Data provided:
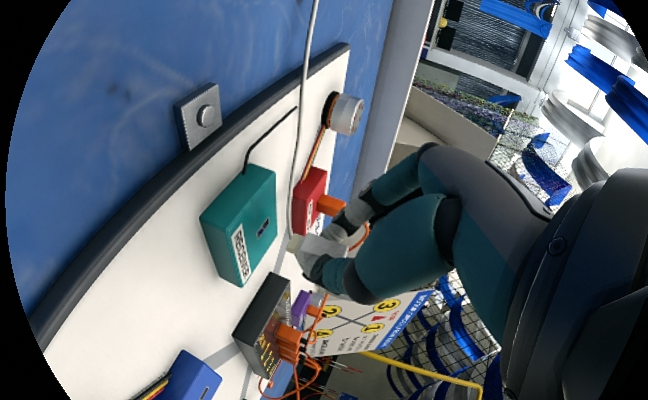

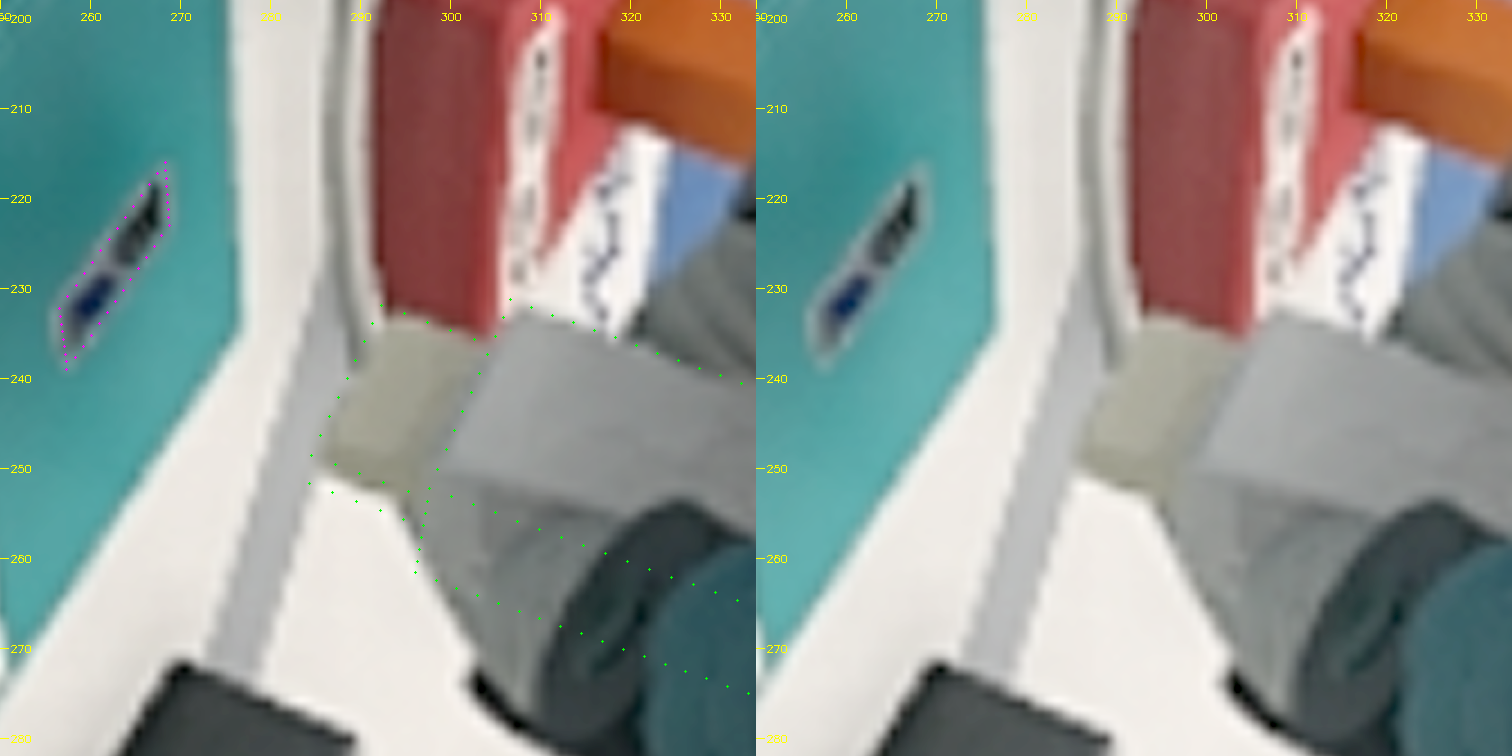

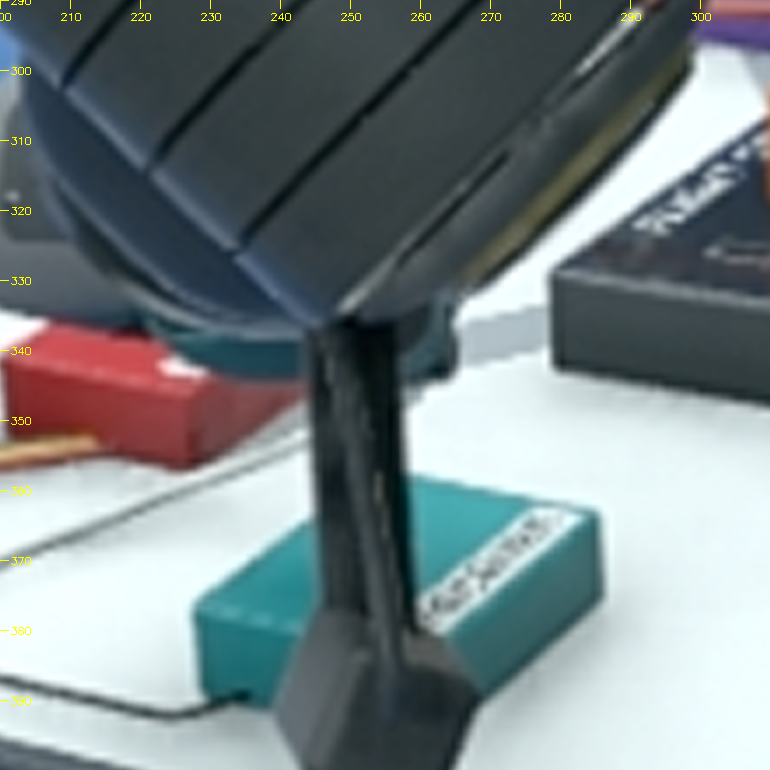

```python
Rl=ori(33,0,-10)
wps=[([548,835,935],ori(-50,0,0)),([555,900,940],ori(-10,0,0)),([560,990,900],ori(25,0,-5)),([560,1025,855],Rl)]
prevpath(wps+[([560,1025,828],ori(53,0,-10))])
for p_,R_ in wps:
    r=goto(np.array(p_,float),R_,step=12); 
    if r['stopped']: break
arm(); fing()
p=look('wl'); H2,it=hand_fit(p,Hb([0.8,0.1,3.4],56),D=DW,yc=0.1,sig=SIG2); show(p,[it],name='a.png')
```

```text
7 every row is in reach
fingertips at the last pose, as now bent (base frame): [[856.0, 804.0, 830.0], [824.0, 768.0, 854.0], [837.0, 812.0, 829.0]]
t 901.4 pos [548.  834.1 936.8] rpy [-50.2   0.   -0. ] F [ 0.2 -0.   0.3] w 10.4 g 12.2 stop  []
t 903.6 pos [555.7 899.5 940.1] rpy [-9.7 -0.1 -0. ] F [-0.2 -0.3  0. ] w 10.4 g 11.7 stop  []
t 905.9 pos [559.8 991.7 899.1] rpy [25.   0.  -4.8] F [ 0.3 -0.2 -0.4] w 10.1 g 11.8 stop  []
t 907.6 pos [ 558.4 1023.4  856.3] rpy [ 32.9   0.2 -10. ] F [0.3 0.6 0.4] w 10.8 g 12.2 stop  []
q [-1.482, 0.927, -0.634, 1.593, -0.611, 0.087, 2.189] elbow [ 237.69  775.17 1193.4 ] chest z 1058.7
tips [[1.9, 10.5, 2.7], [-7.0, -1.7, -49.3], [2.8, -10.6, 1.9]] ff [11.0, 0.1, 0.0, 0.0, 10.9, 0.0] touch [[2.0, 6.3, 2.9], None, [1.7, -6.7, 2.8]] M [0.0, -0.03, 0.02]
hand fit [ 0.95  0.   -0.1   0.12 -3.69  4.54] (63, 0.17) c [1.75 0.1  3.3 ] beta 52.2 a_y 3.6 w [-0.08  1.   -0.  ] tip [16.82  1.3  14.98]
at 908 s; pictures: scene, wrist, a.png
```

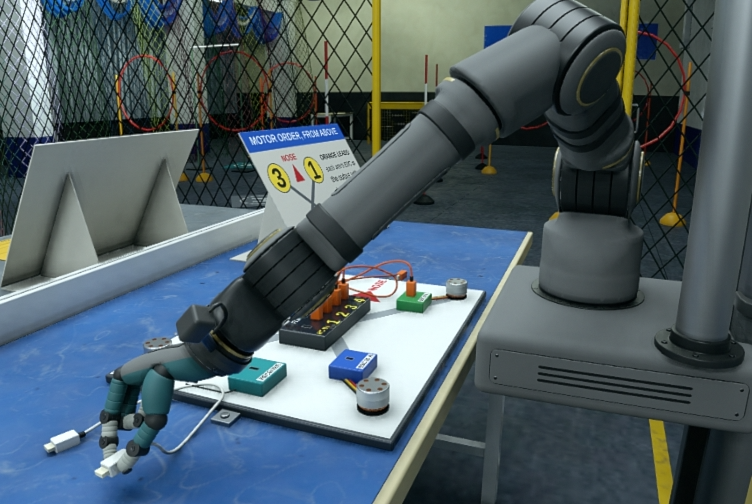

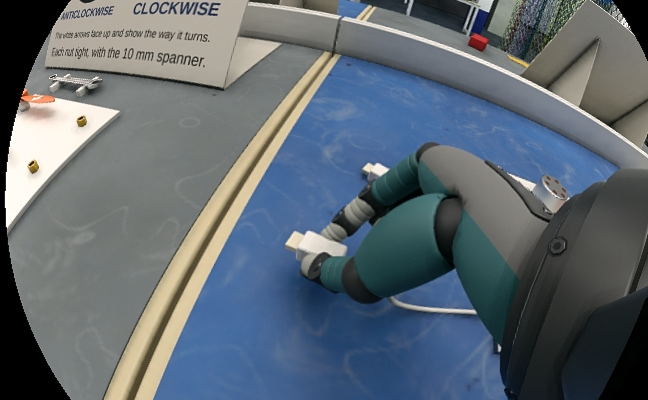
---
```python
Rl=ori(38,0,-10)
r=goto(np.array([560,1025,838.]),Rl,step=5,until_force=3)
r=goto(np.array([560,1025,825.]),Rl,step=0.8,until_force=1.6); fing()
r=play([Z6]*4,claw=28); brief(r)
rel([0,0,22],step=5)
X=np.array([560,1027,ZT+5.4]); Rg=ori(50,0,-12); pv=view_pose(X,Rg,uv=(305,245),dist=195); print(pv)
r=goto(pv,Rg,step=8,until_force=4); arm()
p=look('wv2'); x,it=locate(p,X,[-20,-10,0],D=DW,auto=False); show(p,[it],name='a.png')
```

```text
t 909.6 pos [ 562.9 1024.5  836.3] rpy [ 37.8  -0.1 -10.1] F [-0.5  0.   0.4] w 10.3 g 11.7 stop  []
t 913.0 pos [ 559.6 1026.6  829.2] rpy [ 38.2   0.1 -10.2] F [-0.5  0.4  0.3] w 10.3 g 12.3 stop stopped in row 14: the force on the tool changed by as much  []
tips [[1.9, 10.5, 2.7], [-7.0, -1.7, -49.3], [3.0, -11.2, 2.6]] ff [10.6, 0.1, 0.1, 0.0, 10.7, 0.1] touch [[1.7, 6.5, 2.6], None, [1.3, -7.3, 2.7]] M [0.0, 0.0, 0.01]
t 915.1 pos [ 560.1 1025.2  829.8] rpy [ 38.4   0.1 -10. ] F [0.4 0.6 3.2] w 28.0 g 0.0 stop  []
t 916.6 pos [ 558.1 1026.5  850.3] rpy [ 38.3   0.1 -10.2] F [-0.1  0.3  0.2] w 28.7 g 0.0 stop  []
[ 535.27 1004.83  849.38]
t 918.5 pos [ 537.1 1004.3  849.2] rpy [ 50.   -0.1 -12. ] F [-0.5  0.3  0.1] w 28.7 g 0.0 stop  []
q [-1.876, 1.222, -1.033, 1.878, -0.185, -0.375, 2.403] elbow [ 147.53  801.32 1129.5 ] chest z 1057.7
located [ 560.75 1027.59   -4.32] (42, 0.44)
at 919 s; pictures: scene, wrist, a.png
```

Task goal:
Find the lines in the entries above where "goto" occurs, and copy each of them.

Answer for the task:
    r=goto(np.array(p_,float),R_,step=12); 
r=goto(np.array([560,1025,838.]),Rl,step=5,until_force=3)
r=goto(np.array([560,1025,825.]),Rl,step=0.8,until_force=1.6); fing()
r=goto(pv,Rg,step=8,until_force=4); arm()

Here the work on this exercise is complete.